Their every word and action is tailored and dissected to be as inoffensive as possible, with startling cynicism. New female recruit Starlight (Erin Moriarty) has her costume changed to an extremely revealing number under the guise of feminist empowerment, regardless of her reluctance to show so much skin. The overall message takes precedent over the particularities of the individual. Upon being forcibly outed by Homelander, Wonder Woman-esque Queen Maeve (Dominique McElligott) is hastily re-branded as a lesbian icon (BraveMaeve being the chosen slogan) despite her protestations that she is actually bisexual. Vought’s reasoning? That the American public find ‘lesbian’ to be a more “definite” sexual orientation. In Season 2, The Deep (Chace Crawford) a character with a heinous history of female harassment, re-legitimises himself by shooting a nail-bitingly saccharine PSA replete with him telling a creepy man, “that’s not cool” (possibly a jab at Gillette’s controversial commercial which took a similar approach).
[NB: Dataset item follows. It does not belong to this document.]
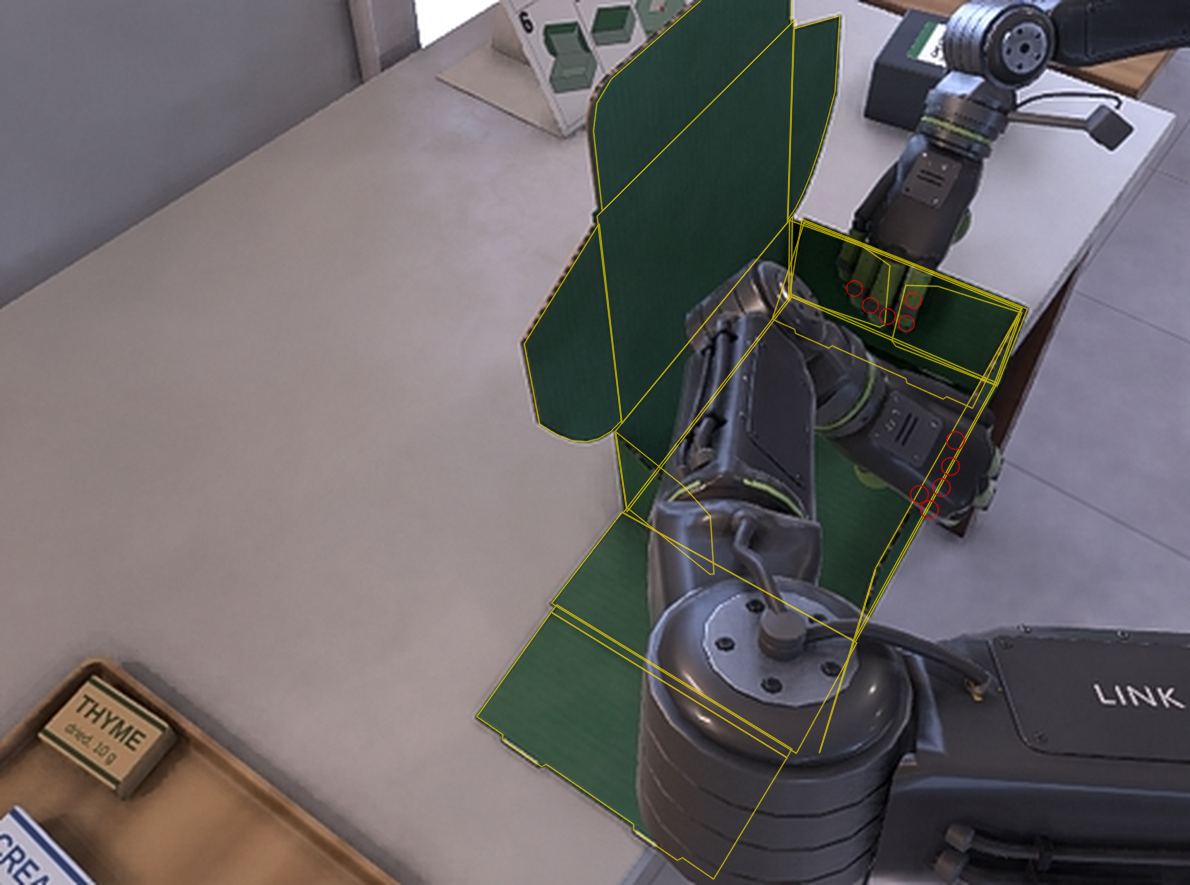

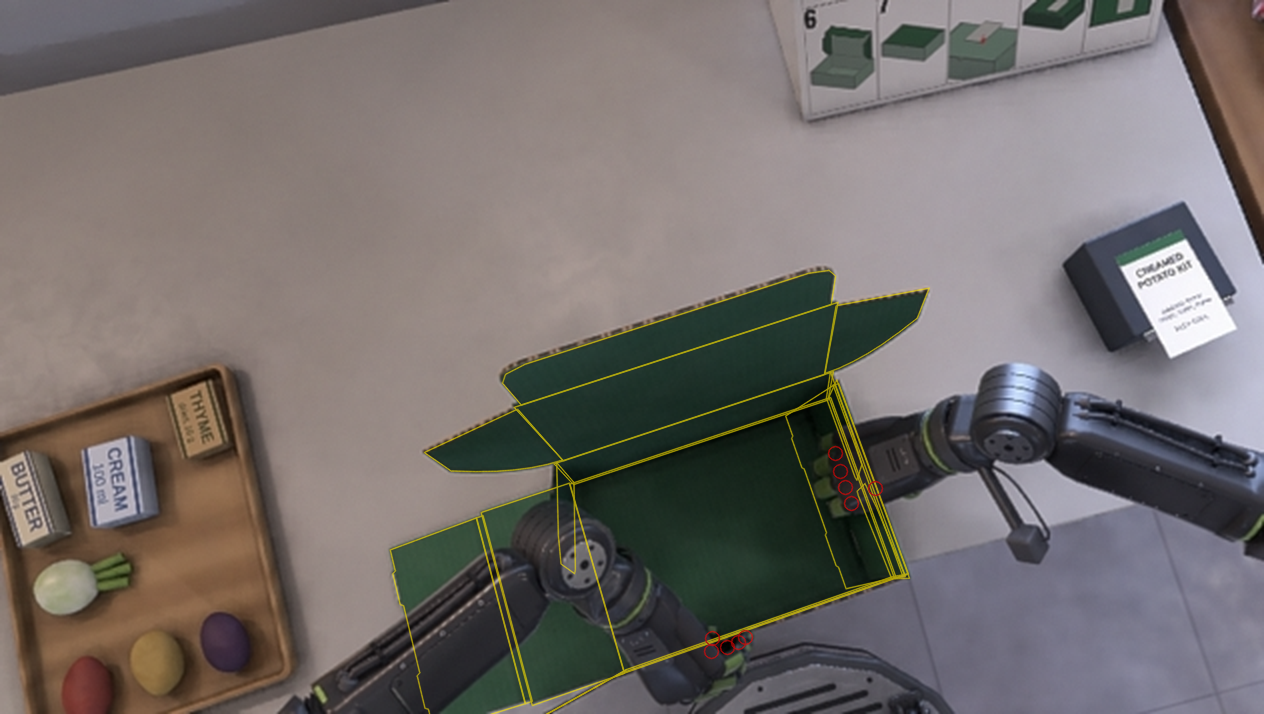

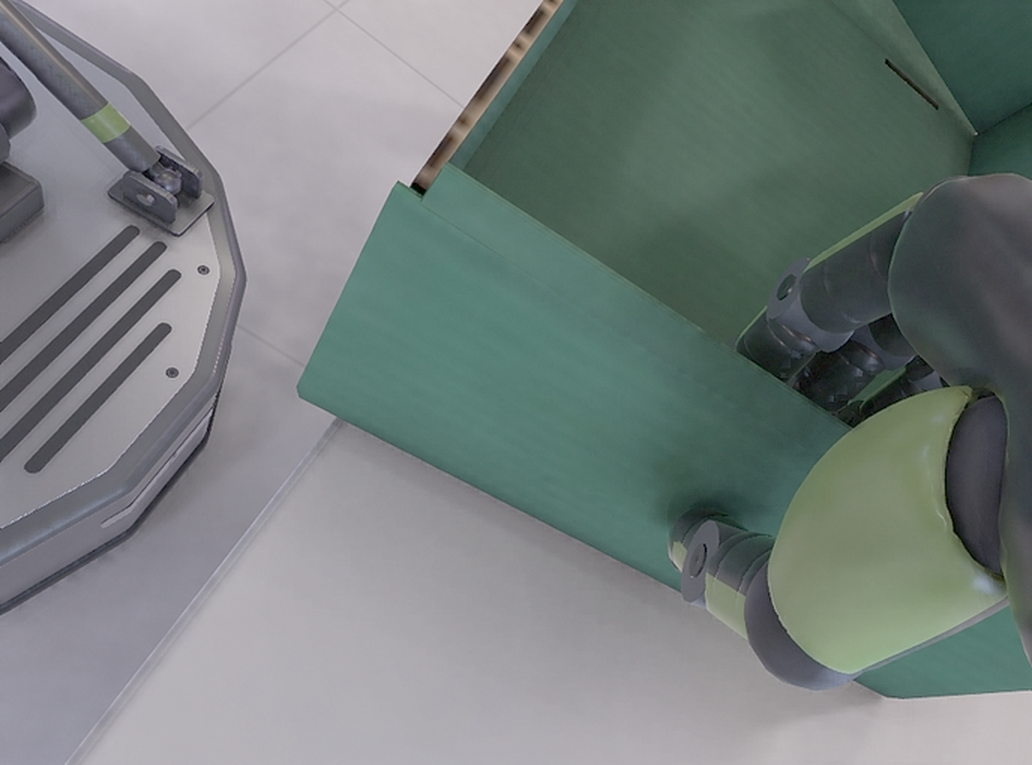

It's a dark look at the machinations of “performative wokeness” as it has been called on the Internet - attempts to appear superficially inclusive and socially conscious masquerading a general lack of genuine care for the issues, aside from their value as branding to hide the smell of dirty laundry. Disney, one of The Boys’ recurring punching bags, is an especially egregious offender. Think of the claims of LGBTQ representation in Star Wars: The Rise of Skywalker that boiled down to a blink-and-you’ll-miss it kiss by two female background characters, the removal of African-American John Boyega from posters advertised in China, or the companies constant self-congratulations on the Mulan remake’s role as transgressive, despite its filming in partnership with authorities involved in the ongoing genocide of Uighyur Muslims in Xinjiang.
Superheroes are a form of escapism, like all fiction, but there is a limit to how far we can retreat into fantasy. As the modern day mythos of our popular culture, superheroes should serve as ideals to strive towards, but also never abandon the elements of societal critique and introspection that they offered. Captain America was punching Hitler all the way back in 1941, and even gave up the mantle during the Watergate Scandal as Marvel’s way of reflecting the loss of faith in American politics. The squeaky clean, colourful CGI of the MCU is harmless, but it shouldn’t become the norm, and it shouldn’t set a precedent for pop culture to be mired in disingenuous marketing that refuses to give the audience enough respect to dare to challenge them. It is the current state of superheroes today that contributes to the derision heaped by many on popular culture as lacking substance or even intellectual value. The Boys triumphs as a sharp burst of fresh-air, and dares to show that even on an Earth where men can fly, society still has its warts.